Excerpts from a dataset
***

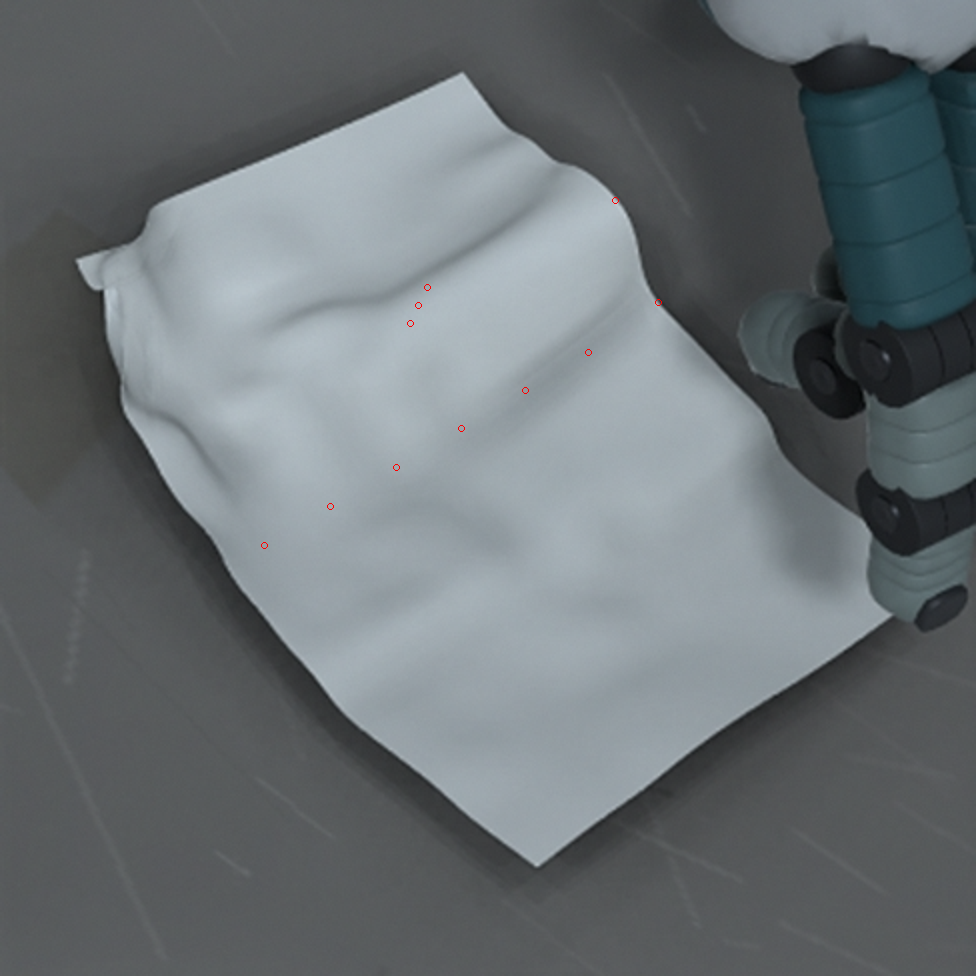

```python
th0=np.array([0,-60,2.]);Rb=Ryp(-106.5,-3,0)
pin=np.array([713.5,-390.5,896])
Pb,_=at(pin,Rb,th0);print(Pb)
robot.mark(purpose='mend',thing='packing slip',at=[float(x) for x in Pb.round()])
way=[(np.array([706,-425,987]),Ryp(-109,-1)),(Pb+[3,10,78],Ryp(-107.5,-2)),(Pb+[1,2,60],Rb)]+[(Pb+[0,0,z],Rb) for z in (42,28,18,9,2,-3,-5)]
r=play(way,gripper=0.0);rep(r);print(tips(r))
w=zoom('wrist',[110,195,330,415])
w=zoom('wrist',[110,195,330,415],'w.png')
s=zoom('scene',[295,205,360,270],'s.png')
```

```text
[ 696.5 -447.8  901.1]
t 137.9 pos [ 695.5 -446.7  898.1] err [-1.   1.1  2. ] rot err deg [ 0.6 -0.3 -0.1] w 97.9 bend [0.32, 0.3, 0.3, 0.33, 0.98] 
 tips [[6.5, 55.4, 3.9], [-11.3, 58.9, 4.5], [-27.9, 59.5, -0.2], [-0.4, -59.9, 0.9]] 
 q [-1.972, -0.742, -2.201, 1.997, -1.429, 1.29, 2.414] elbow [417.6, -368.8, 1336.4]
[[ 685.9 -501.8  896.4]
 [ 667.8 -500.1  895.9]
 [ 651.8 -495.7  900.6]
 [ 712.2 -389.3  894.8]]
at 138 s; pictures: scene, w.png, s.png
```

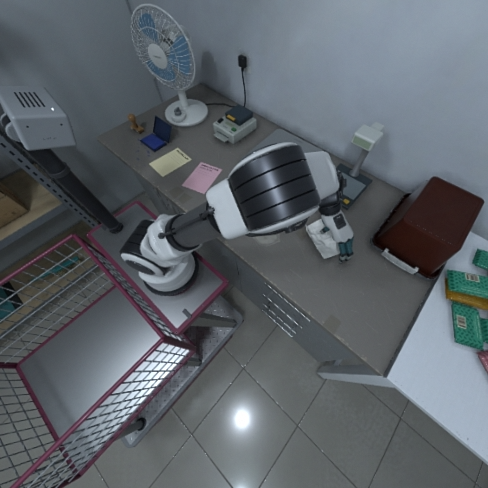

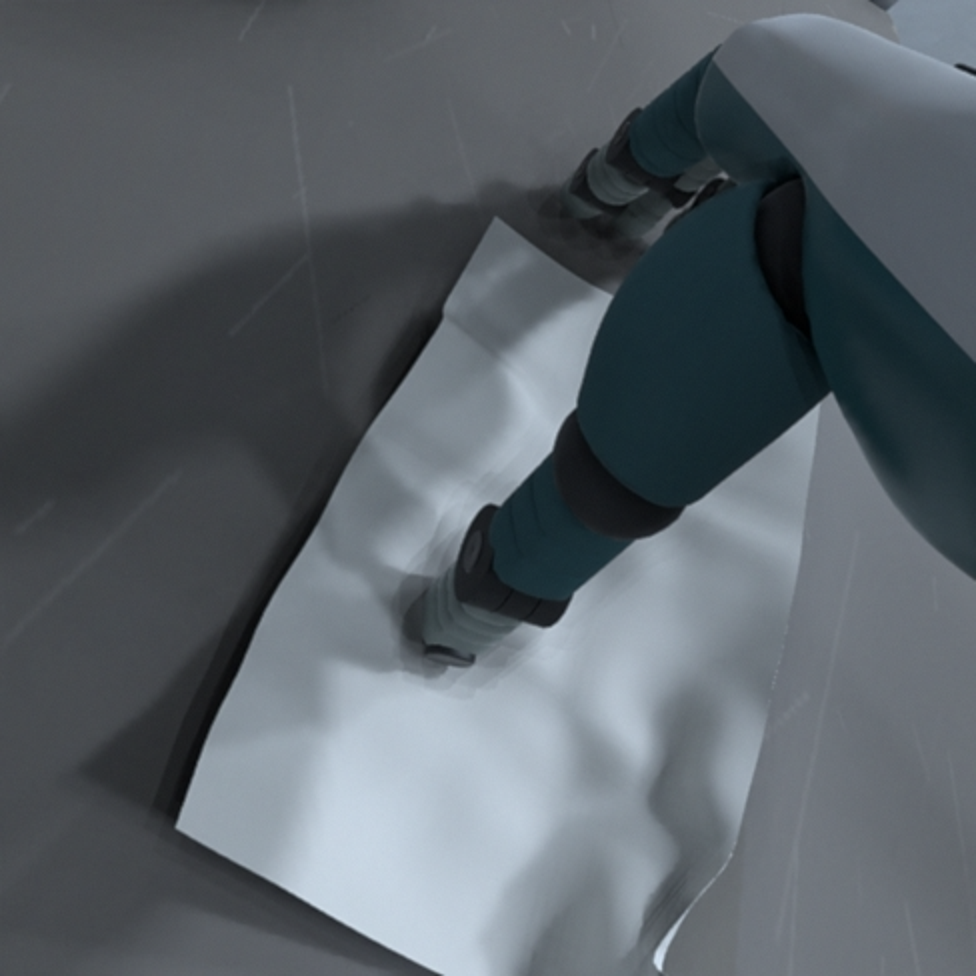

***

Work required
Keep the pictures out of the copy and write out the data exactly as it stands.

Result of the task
```python
th0=np.array([0,-60,2.]);Rb=Ryp(-106.5,-3,0)
pin=np.array([713.5,-390.5,896])
Pb,_=at(pin,Rb,th0);print(Pb)
robot.mark(purpose='mend',thing='packing slip',at=[float(x) for x in Pb.round()])
way=[(np.array([706,-425,987]),Ryp(-109,-1)),(Pb+[3,10,78],Ryp(-107.5,-2)),(Pb+[1,2,60],Rb)]+[(Pb+[0,0,z],Rb) for z in (42,28,18,9,2,-3,-5)]
r=play(way,gripper=0.0);rep(r);print(tips(r))
w=zoom('wrist',[110,195,330,415])
w=zoom('wrist',[110,195,330,415],'w.png')
s=zoom('scene',[295,205,360,270],'s.png')
```

```text
[ 696.5 -447.8  901.1]
t 137.9 pos [ 695.5 -446.7  898.1] err [-1.   1.1  2. ] rot err deg [ 0.6 -0.3 -0.1] w 97.9 bend [0.32, 0.3, 0.3, 0.33, 0.98] 
 tips [[6.5, 55.4, 3.9], [-11.3, 58.9, 4.5], [-27.9, 59.5, -0.2], [-0.4, -59.9, 0.9]] 
 q [-1.972, -0.742, -2.201, 1.997, -1.429, 1.29, 2.414] elbow [417.6, -368.8, 1336.4]
[[ 685.9 -501.8  896.4]
 [ 667.8 -500.1  895.9]
 [ 651.8 -495.7  900.6]
 [ 712.2 -389.3  894.8]]
at 138 s; pictures: scene, w.png, s.png
```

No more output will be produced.